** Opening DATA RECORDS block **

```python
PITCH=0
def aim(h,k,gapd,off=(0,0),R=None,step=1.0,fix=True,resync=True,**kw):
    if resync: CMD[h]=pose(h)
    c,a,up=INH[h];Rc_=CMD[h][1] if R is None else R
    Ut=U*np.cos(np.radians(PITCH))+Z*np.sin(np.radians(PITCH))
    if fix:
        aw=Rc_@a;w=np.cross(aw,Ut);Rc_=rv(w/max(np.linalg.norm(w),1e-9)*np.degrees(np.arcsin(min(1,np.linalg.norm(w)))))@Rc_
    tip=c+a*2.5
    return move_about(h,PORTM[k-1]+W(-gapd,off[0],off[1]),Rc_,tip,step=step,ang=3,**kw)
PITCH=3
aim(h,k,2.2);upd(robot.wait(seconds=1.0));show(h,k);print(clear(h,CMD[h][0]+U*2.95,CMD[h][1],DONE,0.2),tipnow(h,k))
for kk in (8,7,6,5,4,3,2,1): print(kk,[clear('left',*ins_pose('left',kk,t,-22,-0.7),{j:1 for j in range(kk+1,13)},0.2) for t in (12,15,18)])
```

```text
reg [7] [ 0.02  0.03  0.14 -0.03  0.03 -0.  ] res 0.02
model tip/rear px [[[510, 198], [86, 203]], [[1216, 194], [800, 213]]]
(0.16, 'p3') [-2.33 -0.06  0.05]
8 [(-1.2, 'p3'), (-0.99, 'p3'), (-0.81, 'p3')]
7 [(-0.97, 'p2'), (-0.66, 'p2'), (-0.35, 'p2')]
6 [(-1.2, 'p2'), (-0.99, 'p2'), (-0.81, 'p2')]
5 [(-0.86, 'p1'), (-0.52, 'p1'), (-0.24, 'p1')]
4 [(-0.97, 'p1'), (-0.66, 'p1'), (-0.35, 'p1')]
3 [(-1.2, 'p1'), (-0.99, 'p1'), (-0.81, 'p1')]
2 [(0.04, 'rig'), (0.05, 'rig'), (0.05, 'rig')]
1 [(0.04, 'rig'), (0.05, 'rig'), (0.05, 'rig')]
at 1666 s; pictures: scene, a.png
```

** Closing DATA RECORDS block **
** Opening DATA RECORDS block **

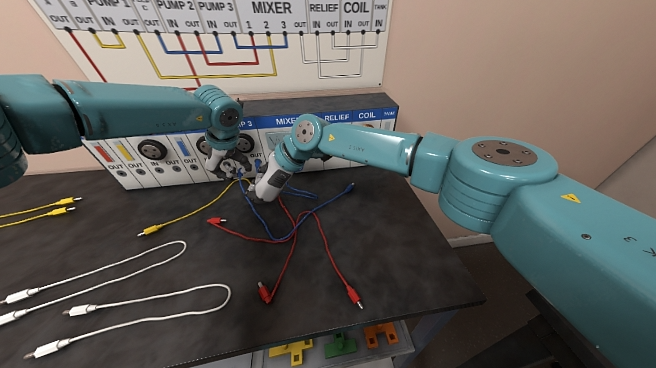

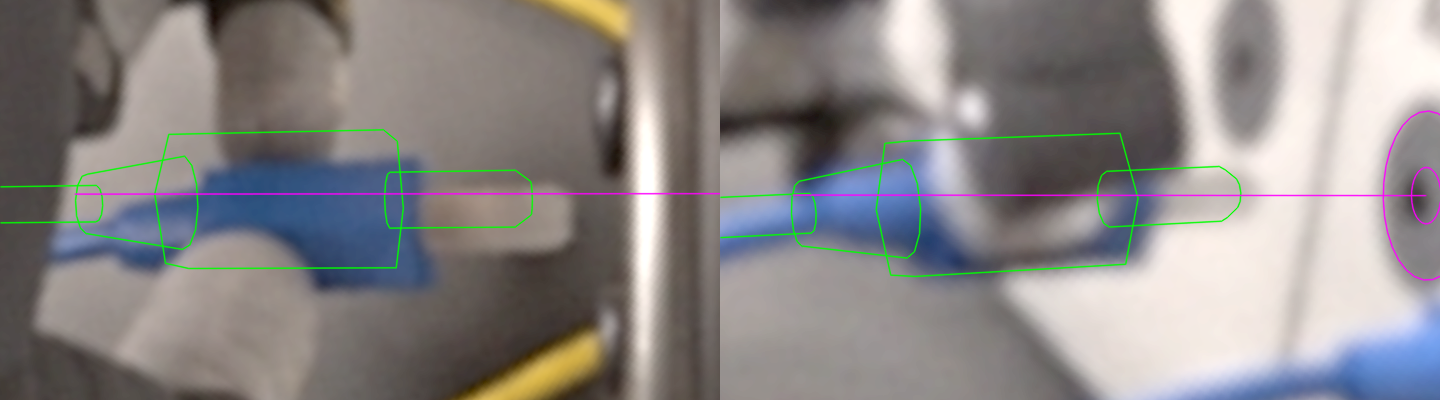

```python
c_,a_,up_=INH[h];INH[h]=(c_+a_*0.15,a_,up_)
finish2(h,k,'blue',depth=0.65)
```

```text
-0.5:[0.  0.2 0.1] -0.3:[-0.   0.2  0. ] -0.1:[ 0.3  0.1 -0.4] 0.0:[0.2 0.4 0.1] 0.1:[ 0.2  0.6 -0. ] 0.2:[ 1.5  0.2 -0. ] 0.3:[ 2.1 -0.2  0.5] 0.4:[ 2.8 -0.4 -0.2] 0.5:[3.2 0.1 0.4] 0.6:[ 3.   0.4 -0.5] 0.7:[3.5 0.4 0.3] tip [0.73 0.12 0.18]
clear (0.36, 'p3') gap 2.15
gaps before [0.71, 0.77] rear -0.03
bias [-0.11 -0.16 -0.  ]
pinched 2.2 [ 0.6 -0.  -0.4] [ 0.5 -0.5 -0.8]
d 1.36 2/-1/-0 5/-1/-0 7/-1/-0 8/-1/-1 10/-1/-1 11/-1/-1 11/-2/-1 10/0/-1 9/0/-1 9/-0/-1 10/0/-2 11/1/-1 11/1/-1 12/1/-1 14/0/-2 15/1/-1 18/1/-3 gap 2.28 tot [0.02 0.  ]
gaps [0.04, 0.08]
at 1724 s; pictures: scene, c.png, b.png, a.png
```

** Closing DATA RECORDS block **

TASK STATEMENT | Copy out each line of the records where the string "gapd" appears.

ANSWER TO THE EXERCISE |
def aim(h,k,gapd,off=(0,0),R=None,step=1.0,fix=True,resync=True,**kw):
    return move_about(h,PORTM[k-1]+W(-gapd,off[0],off[1]),Rc_,tip,step=step,ang=3,**kw)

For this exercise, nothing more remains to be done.